Plagas y conquistas

Humberto de la Calle
29 de marzo de 2020 - 05:00 a. m.

Es una verdadera tortura sentarse frente a la pantalla en las actuales circunstancias. ¿Buscar un tema distinto al coronavirus? ¿Volver sobre el tema para decir qué? Difícil algo que no se haya dicho.

Buceando, llegué al papel de las epidemias en la conquista de nuestras tierras. Tanto como ahora, la peste nos llegó de Europa. Y para los conquistadores, sin proponérselo, fue su “arma de combate”, muy por encima de los arcabuces, la espada de acero y los temibles alanos de ojos amarillos.

En 1518 apareció la viruela en Centroamérica. Terrible dolencia que no dejaba títere con cabeza. Como los nativos no la habían sufrido nunca, carecían de anticuerpos. De modo que el efecto fue devastador. Un año después, el villano fue el sarampión. México y Guatemala sufrieron el golpe. Nuevamente el sarampión asoló desde el bajo Misisipi hasta la Amazonía. En 1618, la población de aztecas, que había llegado a 18 millones, ya apenas contaba con 1,6 millones.

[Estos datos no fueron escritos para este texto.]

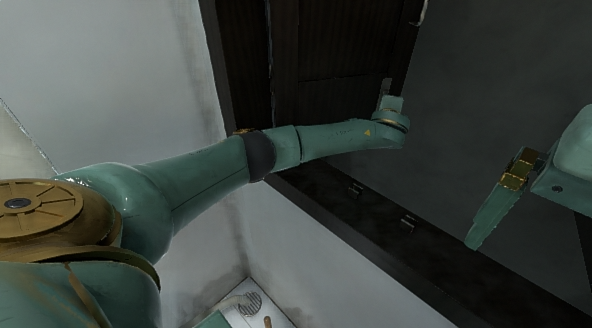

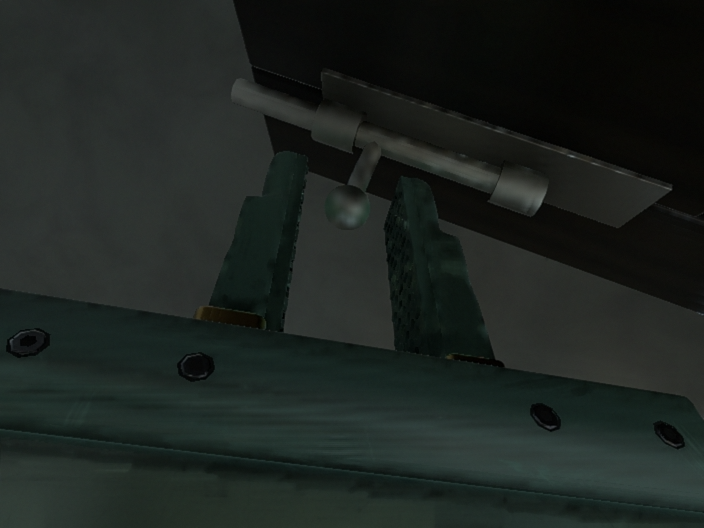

Claro que vino la retaliación americana. Una especie de venganza de Moctezuma. Los conquistadores, según algunos científicos, se llevaron la sífilis. Cinco años después de la Conquista, ya el 30 % de Europa padecía el mal. No obstante, el balance final favoreció a los europeos. Porque tras 8.000 años de la implantación del modelo agrícola, con poblaciones apiñadas en convivencia con animales, estaban más preparados para lograr cierta inmunidad. Además, a la sífilis se le negó su origen americano: en efecto, la enfermedad tomó en cada región el nombre del enemigo inmediato. Los franceses la llamaron peste italiana; los italianos, toma y daca, morbo gálico; los españoles y portugueses se acusaron mutuamente; los rusos la denominaron enfermedad polaca. Hasta la religión llevó del bulto. Los turcos la denominaron epidemia cristiana.

En tales condiciones, no podían faltar hoy teorías conspirativas que, como casi siempre, son como las dos caras de Jano: algunos dicen que el bicho fue inventado en un laboratorio por los chinos para atacar a los demás. Otros, al revés, que Trump contagió a los orientales. Y, ya para alucinación sin cuento, la conspiración va y vuelve: que los chinos lo diseminaron para lucrarse de la bancarrota occidental comprando a precio de bicoca las acciones de las principales compañías.

El COVID-19 ahora no sólo ha inundado nuestras vidas, sino que es materia de contradicciones. Una de ellas, si primero es la economía que la vida. Obvio que esta última es el valor supremo. Y que el Estado tiene que reventar cinchas ahora flexibilizando, hasta donde se pueda, el manejo macroeconómico para volcarse sobre el sistema de salud y los más desvalidos. Pero no hay que equivocarse: la vida y la salud también dependen de una buena economía. Por fuera de modelos ideológicos, sea que se trata de una economía completamente estatal u otra totalmente abierta, en todo caso la productividad y el crecimiento favorecen las condiciones que prolongan la vida y mejoran la salud. La pregunta es si nos endeudamos para convocar a generaciones futuras a solventar la emergencia. O si echamos mano del marranito de algunos fondos existentes. Pero no se trata de creer que la economía es enemiga de la vida. Quiero entenderlo como una metáfora dirigida a poner primero la lucha contra el virus así después tengamos que arreglar las cargas.